Le dossier visant l’ancien maire de Guédiawaye, Aliou Sall, et son épouse Aïssata Sall connaît un tournant majeur. Attendus ce jour devant le Pool judiciaire financier, les deux mis en cause doivent répondre aux accusations de blanchiment de capitaux, corruption et trafic d’influence, dans une affaire liée à un projet immobilier aux Almadies.

Une inculpation pour des faits financiers graves

Inculpés le 13 octobre dernier par le parquet financier, Aliou Sall et son épouse font l’objet de poursuites pour blanchiment de capitaux, association de malfaiteurs, corruption et trafic d’influence.

L’affaire trouve son origine dans des soupçons portant sur l’acquisition d’un immeuble aux Almadies par leur société immobilière. Selon les éléments du dossier, certains hommes d’affaires, dont Seny Thiam, auraient contribué au financement du projet sous forme de prêts, des transactions que le parquet suspecte d’avoir servi à dissimuler des opérations financières irrégulières.

Le rôle clé du rapport de la CENTI

Les poursuites s’appuient notamment sur un rapport de la Cellule nationale de traitement des informations financières, qui aurait relevé des anomalies dans les flux financiers liés au projet immobilier.

C’est sur la base de ces éléments que le procureur financier a décidé d’ouvrir une information judiciaire, conduisant à l’inculpation du couple Sall.

Un contrôle judiciaire strict

Depuis leur inculpation, Aliou Sall et son épouse sont placés sous contrôle judiciaire. Ils ont été autorisés à regagner leur domicile après avoir consigné la somme de 240 millions de francs CFA à la Caisse des dépôts et consignations.

Le juge d’instruction leur impose plusieurs obligations : interdiction de quitter le territoire sans autorisation et obligation de pointage mensuel au cabinet du juge. Ces mesures ont été confirmées le 15 décembre par la Chambre d’accusation.

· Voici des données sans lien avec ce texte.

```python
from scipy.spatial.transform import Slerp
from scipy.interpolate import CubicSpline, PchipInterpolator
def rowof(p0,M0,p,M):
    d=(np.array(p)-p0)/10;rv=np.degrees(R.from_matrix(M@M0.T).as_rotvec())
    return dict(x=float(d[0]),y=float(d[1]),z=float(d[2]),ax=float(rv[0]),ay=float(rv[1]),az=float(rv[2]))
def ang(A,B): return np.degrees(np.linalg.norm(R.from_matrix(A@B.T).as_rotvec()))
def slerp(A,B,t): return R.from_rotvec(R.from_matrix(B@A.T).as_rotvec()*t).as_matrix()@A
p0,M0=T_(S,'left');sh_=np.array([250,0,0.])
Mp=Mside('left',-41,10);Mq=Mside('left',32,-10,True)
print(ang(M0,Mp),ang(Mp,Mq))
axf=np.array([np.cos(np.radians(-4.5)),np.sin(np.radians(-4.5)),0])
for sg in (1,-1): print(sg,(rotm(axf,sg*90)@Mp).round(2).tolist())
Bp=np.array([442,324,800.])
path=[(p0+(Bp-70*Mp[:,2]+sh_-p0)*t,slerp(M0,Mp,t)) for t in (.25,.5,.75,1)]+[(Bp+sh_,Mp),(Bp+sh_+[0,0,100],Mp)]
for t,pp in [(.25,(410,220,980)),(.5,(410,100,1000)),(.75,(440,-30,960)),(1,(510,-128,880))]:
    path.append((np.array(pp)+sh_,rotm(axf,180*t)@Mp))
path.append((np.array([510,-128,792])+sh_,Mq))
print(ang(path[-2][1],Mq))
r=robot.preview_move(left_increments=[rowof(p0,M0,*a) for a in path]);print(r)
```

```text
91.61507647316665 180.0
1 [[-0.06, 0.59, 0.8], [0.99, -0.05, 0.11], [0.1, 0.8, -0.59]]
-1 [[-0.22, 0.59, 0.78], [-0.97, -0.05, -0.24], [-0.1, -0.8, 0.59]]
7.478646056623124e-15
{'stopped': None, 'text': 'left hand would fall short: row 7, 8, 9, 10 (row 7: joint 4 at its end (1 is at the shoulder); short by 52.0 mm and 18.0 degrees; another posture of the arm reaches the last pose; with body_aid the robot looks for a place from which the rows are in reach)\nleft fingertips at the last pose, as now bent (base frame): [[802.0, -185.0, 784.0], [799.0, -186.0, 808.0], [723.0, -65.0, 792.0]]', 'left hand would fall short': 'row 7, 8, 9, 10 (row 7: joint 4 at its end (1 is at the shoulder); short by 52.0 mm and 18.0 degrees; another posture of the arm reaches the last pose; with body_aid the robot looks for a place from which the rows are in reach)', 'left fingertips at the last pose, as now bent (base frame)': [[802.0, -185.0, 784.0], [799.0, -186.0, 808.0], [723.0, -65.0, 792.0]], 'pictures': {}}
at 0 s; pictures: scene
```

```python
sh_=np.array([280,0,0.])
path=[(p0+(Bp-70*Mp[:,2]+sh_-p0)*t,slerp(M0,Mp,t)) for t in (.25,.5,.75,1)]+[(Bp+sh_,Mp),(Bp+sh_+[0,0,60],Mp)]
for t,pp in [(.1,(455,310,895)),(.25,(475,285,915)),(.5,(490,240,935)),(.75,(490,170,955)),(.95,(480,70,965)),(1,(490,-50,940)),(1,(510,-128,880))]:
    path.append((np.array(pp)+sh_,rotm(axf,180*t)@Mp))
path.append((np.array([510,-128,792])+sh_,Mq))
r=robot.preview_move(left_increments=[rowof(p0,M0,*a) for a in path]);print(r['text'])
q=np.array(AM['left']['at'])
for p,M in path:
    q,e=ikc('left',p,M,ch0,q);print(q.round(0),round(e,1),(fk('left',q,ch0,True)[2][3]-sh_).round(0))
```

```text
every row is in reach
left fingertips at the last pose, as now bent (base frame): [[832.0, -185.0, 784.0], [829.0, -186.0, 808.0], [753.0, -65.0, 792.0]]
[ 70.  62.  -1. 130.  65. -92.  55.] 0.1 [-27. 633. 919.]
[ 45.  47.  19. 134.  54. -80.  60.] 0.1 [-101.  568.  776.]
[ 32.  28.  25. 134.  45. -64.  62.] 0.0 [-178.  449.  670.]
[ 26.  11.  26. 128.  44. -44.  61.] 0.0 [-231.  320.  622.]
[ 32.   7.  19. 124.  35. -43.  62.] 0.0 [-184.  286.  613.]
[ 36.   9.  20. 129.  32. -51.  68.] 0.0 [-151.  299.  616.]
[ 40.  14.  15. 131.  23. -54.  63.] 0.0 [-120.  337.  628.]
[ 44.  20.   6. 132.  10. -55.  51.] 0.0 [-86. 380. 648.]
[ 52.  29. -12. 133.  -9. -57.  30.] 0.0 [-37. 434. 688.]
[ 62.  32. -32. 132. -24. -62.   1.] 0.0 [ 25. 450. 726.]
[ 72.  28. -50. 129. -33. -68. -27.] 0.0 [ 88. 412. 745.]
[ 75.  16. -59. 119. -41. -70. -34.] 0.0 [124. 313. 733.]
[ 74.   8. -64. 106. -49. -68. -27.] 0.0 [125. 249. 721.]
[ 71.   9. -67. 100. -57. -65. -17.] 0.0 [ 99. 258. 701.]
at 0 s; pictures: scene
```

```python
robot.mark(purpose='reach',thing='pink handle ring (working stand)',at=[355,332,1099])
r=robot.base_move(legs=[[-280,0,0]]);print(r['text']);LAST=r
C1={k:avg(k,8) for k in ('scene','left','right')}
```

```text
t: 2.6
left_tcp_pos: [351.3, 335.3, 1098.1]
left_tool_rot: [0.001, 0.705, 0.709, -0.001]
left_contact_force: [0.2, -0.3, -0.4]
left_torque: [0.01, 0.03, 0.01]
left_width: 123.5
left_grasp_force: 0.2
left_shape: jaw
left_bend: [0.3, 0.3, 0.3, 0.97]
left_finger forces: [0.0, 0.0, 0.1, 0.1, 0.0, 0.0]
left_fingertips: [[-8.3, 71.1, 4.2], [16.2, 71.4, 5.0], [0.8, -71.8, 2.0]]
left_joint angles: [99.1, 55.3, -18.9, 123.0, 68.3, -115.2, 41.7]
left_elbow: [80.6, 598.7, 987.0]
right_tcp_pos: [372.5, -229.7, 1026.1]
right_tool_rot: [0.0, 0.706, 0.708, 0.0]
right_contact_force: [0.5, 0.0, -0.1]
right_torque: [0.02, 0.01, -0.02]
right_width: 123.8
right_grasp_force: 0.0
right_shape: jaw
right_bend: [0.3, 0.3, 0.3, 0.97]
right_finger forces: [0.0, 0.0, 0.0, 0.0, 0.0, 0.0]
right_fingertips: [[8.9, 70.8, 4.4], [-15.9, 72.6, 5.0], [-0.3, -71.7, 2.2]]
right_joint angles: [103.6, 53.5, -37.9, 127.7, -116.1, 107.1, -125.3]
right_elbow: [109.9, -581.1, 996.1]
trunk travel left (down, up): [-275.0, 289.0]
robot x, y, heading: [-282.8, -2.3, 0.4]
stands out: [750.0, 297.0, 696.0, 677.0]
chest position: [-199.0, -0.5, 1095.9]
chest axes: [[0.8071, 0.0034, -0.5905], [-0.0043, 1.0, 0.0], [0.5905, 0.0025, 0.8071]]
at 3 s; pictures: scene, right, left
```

Une défense axée sur la légalité des transactions

Durant ces cinq mois, le couple a préparé sa défense. Leur stratégie consiste à démontrer la légalité des opérations financières et à établir que les fonds reçus, notamment de partenaires comme Seny Thiam, correspondent à des prêts réguliers et non à des mécanismes de blanchiment.

Ils devront également contester les conclusions du rapport de la CENTIF et convaincre le juge de l’absence d’infraction pénale.

Une audition déterminante pour la suite

L’audition prévue devant le Pool judiciaire financier constitue une étape clé dans la procédure. Il s’agit de leur première confrontation directe avec le fond du dossier.

À l’issue de cette séance, les juges examineront les arguments de la défense, les pièces financières et les éléments du parquet afin de déterminer la suite à donner à l’affaire.

Selon l’appréciation du magistrat instructeur, cette étape pourrait déboucher soit sur un allègement des mesures de contrôle judiciaire, soit sur la poursuite de la procédure, voire l’ouverture d’un procès si les charges sont jugées suffisantes.